Anyone for reform?

This blog first appeared as a guest blog for Utility Week on 13 May 2013.

The speculation can finally end - the Queen's Speech confirms that there will be a Water Bill. But wait! Am I being too hasty? As always, the devil is in the detail: will the Water Bill facilitate competition or will it reinforce opportunities for cherry-picking?

From a Scottish perspective, my worry is about unintended consequences in England spilling over and changing the nature of our market. Our mantra when we implemented a competitive retail framework in Scotland was to "think big, but act small". It seems to me that, given the potential additional complexity of dealing with multiple vertically integrated companies, such an approach may also be appropriate in England.

If we are to maximize benefits to all customers on both sides of the border (in line with the policy direction set in the Water White Paper), there are four changes that we would like to see in an amended Water Bill. These suggestions are consistent with the EFRA Select Committee's detailed critique of the draft Water Bill.

1. Rule out de-averaging

We are concerned that de-averaging could materially disadvantage businesses (and, potentially, households) that are located in more rural areas. It also seems likely that it would disadvantage smaller businesses. We are sceptical too that the suggested benefits (ie that improved location signals will be offered to intensive water-using businesses) could outweigh these disadvantages. In our view, the costs of raw water are unlikely ever to be a major element of total water supply costs - especially given the capital intensity of water supply and waste water collection assets.

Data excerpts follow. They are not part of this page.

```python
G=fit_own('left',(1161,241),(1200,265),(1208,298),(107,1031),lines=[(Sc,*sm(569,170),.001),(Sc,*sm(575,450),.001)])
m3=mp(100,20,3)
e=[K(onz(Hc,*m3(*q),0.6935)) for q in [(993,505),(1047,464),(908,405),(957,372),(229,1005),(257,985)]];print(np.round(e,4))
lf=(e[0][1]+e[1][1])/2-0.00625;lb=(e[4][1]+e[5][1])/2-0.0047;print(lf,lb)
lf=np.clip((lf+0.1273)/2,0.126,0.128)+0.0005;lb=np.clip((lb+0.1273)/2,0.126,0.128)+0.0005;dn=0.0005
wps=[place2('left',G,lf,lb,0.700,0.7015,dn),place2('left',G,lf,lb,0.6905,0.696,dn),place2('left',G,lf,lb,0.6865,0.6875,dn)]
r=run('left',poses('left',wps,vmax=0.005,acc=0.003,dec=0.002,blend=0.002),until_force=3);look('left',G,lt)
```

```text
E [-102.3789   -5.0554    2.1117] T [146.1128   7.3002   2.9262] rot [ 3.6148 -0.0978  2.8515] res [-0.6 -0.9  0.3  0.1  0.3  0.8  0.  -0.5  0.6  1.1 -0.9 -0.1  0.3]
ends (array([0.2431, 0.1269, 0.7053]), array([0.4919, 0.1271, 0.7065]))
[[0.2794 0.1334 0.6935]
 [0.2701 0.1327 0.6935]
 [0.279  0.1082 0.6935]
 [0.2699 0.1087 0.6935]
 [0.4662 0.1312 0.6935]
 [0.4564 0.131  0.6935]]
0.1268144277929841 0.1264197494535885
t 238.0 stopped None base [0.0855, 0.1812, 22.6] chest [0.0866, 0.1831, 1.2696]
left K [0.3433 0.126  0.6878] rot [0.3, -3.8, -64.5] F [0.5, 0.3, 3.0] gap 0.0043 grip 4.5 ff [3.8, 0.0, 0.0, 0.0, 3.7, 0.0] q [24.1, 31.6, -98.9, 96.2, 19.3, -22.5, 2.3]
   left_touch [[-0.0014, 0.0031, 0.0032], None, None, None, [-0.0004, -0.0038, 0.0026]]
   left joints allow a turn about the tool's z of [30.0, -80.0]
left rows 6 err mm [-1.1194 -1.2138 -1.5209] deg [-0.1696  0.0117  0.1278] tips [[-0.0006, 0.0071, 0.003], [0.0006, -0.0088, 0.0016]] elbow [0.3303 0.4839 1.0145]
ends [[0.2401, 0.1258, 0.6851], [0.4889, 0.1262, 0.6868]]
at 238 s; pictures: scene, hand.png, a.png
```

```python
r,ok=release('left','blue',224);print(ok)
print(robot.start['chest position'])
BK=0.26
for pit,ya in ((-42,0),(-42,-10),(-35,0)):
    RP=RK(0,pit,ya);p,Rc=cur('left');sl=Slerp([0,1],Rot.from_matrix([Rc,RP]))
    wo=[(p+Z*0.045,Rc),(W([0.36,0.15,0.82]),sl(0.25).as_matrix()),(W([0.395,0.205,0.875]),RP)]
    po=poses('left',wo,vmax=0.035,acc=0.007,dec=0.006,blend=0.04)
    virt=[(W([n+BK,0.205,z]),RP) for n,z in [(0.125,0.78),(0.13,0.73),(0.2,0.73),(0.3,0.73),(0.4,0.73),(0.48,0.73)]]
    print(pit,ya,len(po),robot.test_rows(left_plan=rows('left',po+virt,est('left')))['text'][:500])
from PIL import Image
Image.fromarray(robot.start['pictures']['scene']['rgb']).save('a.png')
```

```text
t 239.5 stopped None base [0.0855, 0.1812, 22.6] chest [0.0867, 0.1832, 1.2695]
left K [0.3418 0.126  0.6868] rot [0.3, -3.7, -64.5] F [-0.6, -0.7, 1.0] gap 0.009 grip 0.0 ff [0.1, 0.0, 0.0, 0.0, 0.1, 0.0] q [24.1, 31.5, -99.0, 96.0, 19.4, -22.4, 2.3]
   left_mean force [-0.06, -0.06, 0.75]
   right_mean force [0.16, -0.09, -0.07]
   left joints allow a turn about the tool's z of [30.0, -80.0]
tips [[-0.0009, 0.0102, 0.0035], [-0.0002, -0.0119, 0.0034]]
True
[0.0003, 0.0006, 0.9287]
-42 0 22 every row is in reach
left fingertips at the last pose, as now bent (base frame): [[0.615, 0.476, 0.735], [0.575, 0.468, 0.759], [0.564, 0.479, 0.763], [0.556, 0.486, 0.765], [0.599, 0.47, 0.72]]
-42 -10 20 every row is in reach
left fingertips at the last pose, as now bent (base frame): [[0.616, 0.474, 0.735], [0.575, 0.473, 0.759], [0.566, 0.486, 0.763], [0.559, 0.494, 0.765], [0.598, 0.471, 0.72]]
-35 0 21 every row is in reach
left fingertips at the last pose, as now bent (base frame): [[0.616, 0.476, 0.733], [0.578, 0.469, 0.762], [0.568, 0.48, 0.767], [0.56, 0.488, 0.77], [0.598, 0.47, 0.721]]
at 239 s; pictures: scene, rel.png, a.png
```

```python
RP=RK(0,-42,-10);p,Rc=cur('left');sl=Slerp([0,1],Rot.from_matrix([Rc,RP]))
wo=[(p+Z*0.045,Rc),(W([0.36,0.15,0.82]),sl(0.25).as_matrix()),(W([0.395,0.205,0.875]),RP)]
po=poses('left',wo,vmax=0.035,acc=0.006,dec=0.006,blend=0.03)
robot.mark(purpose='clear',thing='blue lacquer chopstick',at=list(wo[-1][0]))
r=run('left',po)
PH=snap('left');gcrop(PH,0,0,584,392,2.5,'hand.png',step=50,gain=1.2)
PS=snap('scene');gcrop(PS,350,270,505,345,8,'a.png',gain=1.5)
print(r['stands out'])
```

We have asked Oxera to carry out a detailed analysis of the potential impact of de-averaging in Scotland, and Scottish Water has agreed to make all of the necessary data available. We are hoping that Oxera's work will be reviewed, as it progresses, by a steering group that will comment on both the approach and conclusions. We will publish the results of this work and the method used on our website.

Although we are opposed to de-averaging, we do believe that it is important that Scottish Water understands its local costs of supply. This information would be helpful when considering the procurement of incremental capacity. It would also help Scottish Water to develop a clearer understanding of the circumstances in which it is beneficial to adopt innovative approaches where these are put forward by customers and suppliers. Which brings me to the next point...

2. Rule in incentives for innovation

Innovation could sensibly be encouraged by allowing customers to benefit from discounts if they have taken some action that reduces the water company's overall costs (the Section 29E procedure in Scotland). It also requires an acceptance by the regulator that the traditional regulatory framework has limited the scope for innovation and that, at least in theory, an innovation could merit (and be rewarded with) a higher return and still end up being beneficial overall for customers.

In Scotland, we are seeking to make such opportunities attractive both to Scottish Water and to its partners.

3. Rule in a level playing field

In Scotland, the 2005 Act redefined Scottish Water's non-household retail activities as 'non-core' and, therefore, not subject to regulation. Scottish Water had to separate these activities although the choice of a legal subsidiary was one of many options it could have chosen. Legal separation certainly made it easier for the Commission to ensure that there was a level playing field, although neither incumbent nor new entrant were probably happy with the decisions taken.

Ensuring that there are clear and effective governance rules will be even more important as there is no sign that the Government will allow water businesses voluntarily to separate their retail businesses.

While these measures are essential if we are to facilitate entry by new market participants (on the assumption that Government does not decide to allow for voluntary legal separation), they are, in my view, likely to require quite invasive governance codes. The codes would need to cover, inter alia, the handling of money, communication between the wholesale and retail functions (IT, human resources, data sharing etc) and the provision and cost of central (ie group) services.

Ironically, such robust governance arrangements (and their policing) are likely to add costs and could make the market opportunities less attractive both to new entrants and to end customers. It will also make it more difficult to gain market share (acquisition of customers would be problematical) and limit losses in the event that a vertically integrated retailer proved to be less effective than its rivals.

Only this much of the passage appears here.